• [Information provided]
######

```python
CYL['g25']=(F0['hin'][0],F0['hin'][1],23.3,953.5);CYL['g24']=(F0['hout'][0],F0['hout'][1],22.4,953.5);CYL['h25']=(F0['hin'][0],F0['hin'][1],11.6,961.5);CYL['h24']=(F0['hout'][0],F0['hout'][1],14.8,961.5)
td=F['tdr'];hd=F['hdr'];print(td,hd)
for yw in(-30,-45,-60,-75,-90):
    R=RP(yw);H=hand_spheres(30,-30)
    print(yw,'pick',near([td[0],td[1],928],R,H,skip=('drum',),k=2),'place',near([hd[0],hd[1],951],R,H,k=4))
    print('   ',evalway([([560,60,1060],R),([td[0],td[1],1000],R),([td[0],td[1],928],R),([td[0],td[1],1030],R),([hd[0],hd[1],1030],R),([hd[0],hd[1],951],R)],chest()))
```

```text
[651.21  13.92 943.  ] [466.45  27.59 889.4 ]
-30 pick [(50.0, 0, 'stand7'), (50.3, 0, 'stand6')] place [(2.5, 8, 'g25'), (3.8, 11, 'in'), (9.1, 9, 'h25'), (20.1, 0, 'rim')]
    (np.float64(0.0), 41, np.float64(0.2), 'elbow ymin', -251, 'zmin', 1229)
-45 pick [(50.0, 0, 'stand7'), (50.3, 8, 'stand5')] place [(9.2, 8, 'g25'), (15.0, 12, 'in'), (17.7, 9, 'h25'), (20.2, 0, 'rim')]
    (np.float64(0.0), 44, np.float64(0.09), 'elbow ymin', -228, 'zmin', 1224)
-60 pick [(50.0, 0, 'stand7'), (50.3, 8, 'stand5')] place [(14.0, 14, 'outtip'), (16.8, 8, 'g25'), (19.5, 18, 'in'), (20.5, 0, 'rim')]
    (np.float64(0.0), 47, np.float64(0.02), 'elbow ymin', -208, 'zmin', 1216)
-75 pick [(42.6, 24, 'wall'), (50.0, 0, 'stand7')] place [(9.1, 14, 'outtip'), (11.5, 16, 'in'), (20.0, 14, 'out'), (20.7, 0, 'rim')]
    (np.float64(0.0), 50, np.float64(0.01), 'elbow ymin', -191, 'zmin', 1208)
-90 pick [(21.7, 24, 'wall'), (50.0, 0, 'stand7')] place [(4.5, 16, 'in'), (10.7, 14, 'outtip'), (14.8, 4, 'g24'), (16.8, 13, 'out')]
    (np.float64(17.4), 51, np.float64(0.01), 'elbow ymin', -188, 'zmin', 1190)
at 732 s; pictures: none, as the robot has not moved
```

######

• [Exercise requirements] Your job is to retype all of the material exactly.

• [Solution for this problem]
```python
CYL['g25']=(F0['hin'][0],F0['hin'][1],23.3,953.5);CYL['g24']=(F0['hout'][0],F0['hout'][1],22.4,953.5);CYL['h25']=(F0['hin'][0],F0['hin'][1],11.6,961.5);CYL['h24']=(F0['hout'][0],F0['hout'][1],14.8,961.5)
td=F['tdr'];hd=F['hdr'];print(td,hd)
for yw in(-30,-45,-60,-75,-90):
    R=RP(yw);H=hand_spheres(30,-30)
    print(yw,'pick',near([td[0],td[1],928],R,H,skip=('drum',),k=2),'place',near([hd[0],hd[1],951],R,H,k=4))
    print('   ',evalway([([560,60,1060],R),([td[0],td[1],1000],R),([td[0],td[1],928],R),([td[0],td[1],1030],R),([hd[0],hd[1],1030],R),([hd[0],hd[1],951],R)],chest()))
```

```text
[651.21  13.92 943.  ] [466.45  27.59 889.4 ]
-30 pick [(50.0, 0, 'stand7'), (50.3, 0, 'stand6')] place [(2.5, 8, 'g25'), (3.8, 11, 'in'), (9.1, 9, 'h25'), (20.1, 0, 'rim')]
    (np.float64(0.0), 41, np.float64(0.2), 'elbow ymin', -251, 'zmin', 1229)
-45 pick [(50.0, 0, 'stand7'), (50.3, 8, 'stand5')] place [(9.2, 8, 'g25'), (15.0, 12, 'in'), (17.7, 9, 'h25'), (20.2, 0, 'rim')]
    (np.float64(0.0), 44, np.float64(0.09), 'elbow ymin', -228, 'zmin', 1224)
-60 pick [(50.0, 0, 'stand7'), (50.3, 8, 'stand5')] place [(14.0, 14, 'outtip'), (16.8, 8, 'g25'), (19.5, 18, 'in'), (20.5, 0, 'rim')]
    (np.float64(0.0), 47, np.float64(0.02), 'elbow ymin', -208, 'zmin', 1216)
-75 pick [(42.6, 24, 'wall'), (50.0, 0, 'stand7')] place [(9.1, 14, 'outtip'), (11.5, 16, 'in'), (20.0, 14, 'out'), (20.7, 0, 'rim')]
    (np.float64(0.0), 50, np.float64(0.01), 'elbow ymin', -191, 'zmin', 1208)
-90 pick [(21.7, 24, 'wall'), (50.0, 0, 'stand7')] place [(4.5, 16, 'in'), (10.7, 14, 'outtip'), (14.8, 4, 'g24'), (16.8, 13, 'out')]
    (np.float64(17.4), 51, np.float64(0.01), 'elbow ymin', -188, 'zmin', 1190)
at 732 s; pictures: none, as the robot has not moved
```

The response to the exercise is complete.